Herlé Mercier is a physical oceanographer and CNRS research director at the Physical and Spatial Oceanography Laboratory(CNRS/Ifremer/IRD). He is also the designer and first mission leader in 2002 of the Ovide programme, which stands for an Observatory of Interannual and Decadal Variability. This programme describes and tracks the North Atlantic Current, a component of the Atlantic Meridional Overturning Circulation, a determining current for our temperate European climate.
The windows of the building of the Physical and Spatial Oceanography Laboratory (LOPS), based at the Ifremer centre in Plouzané (Finistère, France), offer an unobstructed view of the Brest Narrows, although it is a little blocked by mist on this late afternoon in early April. Here, at the gateway to the North Atlantic Ocean, we find Herlé Mercier, a physical oceanographer and CNRS research director in this laboratory (created in 2016) made up of researchers from the CNRS, Ifremer and the IRD. After completing his PhD in 1983 and a post-doctorate at MIT in Boston, he spent his entire career there, interspersed with long periods at sea on French, Spanish, American and British oceanographic vessels. Here Herlé Mercier looks back over his career and shares his vision of the ocean and the changes that lie ahead for his discipline.
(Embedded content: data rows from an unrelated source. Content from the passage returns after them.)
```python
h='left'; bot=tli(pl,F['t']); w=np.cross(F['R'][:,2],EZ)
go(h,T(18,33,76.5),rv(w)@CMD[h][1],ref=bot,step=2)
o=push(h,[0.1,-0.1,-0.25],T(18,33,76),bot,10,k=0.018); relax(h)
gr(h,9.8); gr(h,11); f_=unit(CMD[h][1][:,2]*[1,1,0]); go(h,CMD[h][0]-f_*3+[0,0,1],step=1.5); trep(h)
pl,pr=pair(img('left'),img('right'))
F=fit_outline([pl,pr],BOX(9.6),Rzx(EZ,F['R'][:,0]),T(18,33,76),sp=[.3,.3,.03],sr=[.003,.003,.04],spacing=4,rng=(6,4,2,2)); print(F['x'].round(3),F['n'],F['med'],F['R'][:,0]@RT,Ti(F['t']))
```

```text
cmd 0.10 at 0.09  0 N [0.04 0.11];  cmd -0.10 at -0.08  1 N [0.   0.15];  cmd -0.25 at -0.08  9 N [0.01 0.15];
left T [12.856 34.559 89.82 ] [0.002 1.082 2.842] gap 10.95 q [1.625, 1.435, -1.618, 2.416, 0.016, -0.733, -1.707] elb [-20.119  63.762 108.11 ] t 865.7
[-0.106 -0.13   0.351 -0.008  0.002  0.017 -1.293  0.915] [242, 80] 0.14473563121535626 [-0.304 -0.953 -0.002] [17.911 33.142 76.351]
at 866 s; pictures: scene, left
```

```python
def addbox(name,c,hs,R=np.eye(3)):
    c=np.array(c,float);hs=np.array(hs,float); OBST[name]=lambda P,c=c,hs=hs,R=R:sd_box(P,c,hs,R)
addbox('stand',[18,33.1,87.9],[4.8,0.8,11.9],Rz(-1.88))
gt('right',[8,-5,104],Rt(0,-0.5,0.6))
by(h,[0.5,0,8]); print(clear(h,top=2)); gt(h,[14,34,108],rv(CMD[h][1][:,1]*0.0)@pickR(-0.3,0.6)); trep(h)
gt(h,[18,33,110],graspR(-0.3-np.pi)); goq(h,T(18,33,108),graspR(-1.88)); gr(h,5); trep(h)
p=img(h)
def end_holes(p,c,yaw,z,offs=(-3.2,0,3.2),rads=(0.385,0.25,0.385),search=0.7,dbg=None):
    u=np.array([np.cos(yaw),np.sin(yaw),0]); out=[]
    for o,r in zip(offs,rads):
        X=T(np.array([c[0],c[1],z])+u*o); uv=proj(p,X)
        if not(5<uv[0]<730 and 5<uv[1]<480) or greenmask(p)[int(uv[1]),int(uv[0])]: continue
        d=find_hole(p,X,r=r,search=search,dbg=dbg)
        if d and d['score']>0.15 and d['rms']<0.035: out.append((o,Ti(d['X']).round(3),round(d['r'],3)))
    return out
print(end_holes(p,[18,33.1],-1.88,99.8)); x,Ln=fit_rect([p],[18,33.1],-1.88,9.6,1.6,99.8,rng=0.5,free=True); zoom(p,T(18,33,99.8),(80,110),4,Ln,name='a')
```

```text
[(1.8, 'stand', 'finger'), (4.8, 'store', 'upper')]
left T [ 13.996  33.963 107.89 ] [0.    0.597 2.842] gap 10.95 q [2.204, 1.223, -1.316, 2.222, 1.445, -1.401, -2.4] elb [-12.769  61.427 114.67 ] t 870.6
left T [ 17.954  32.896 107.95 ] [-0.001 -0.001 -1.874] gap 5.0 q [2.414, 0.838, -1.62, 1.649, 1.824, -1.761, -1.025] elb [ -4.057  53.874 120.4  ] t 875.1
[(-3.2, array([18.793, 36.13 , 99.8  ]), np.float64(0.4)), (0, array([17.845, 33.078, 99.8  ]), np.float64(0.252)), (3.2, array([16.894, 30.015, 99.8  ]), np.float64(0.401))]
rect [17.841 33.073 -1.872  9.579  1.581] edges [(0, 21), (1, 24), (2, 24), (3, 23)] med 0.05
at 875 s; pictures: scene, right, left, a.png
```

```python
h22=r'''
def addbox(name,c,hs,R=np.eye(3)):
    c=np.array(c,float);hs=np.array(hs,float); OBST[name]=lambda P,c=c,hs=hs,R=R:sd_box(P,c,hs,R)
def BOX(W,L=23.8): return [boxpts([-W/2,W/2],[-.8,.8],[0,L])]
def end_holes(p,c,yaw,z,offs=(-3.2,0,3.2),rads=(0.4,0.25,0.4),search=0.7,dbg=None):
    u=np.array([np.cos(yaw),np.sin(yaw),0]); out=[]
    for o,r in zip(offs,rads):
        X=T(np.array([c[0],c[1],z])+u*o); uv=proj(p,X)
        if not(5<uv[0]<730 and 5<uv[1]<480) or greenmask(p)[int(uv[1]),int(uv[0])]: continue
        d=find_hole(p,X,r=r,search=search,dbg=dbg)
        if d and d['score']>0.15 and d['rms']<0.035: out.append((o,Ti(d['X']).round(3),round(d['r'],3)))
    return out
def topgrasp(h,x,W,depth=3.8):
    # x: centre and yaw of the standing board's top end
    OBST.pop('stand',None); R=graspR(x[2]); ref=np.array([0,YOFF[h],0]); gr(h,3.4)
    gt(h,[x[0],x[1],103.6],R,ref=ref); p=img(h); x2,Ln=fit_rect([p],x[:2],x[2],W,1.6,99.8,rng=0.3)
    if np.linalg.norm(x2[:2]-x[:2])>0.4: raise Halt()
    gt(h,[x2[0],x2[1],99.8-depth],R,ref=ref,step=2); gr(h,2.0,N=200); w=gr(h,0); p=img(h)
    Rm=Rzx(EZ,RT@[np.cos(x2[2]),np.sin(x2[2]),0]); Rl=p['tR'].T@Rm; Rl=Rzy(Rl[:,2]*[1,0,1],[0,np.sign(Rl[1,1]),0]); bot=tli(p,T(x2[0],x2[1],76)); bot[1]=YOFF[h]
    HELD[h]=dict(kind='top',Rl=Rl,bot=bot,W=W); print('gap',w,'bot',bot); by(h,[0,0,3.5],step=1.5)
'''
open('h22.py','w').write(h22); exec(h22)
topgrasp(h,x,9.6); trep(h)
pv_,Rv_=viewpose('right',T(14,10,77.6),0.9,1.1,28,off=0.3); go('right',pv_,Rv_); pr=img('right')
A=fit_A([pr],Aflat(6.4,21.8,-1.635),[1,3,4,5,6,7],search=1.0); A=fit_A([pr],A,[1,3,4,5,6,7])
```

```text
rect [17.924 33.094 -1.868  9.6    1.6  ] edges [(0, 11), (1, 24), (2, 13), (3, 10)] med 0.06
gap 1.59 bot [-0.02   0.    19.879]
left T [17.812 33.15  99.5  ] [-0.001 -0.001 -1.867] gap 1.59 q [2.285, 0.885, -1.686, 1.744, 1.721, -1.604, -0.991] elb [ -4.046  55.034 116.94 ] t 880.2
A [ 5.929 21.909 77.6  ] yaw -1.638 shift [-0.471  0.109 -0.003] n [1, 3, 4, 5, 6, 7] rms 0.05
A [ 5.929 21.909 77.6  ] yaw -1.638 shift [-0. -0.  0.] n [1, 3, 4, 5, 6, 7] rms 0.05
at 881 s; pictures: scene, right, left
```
Interview by Maud Lénée-Corrèze
Why did you choose physical oceanography?
Herlé Mercier: Having grown up on the coast and started sailing at a very young age, I developed a strong attraction to the marine environment. And I loved physics. It was quite natural for me to enrol for a DEA in physical oceanography at the University of Brest. I liked it, and my passion for the sea led me to turn to in situ observations rather than modelling, so that I could continue to go out on the water and see how the ocean really works.
What major programmes have you been involved in as part of your research?
H. M. : The first was the World Ocean Circulation Experiment (WOCE) in the 1990s, which gave us our first, albeit somewhat blurred, snapshot of global thermohaline circulation (circulation driven mainly by changes in temperature and salinity, which cause water masses to sink or rise). I was in charge of the Romanche experiment, named after the Romanche fault (between 2 degrees North and 2 degrees South) which allows the circulation of bottom waters between the western and eastern basins of the equatorial Atlantic.
Since 2002, I have been working on Ovide in the North Atlantic, a major programme of hydrographic surveys and biogeochemical tracers [chemical elements or isotopes that make it possible to trace the history of a process (nutrient salts, oxygen, salinity, chlorofluorocarbons, which are fluorinated gases of anthropogenic origin), editor’s note] between Portugal and Greenland. Thanks to this project, we are observing the variability of the Atlantic Meridional Overturning Circulation (AMOC), which is part of the thermohaline circulation and responsible for our temperate climate in Europe. We are also monitoring the carbon cycle, to see where it is absorbed by the ocean and where it is buried, as well as changes in the properties of water masses and deep circulation.
In parallel with the Ovide programme, I also took part in the Reykjanes Ridge experiment led by Virginie Thierry, the aim of which was to study how the interaction of currents with the topography of the seabed at the Reykjanes Ridge, to the south-west of Iceland, modified the course of the North Atlantic Current, a component of the AMOC that brings warm waters up from the south towards the north. We put current meters in the water for two years and carried out hydrographic surveys to build up a significant database for this particular area.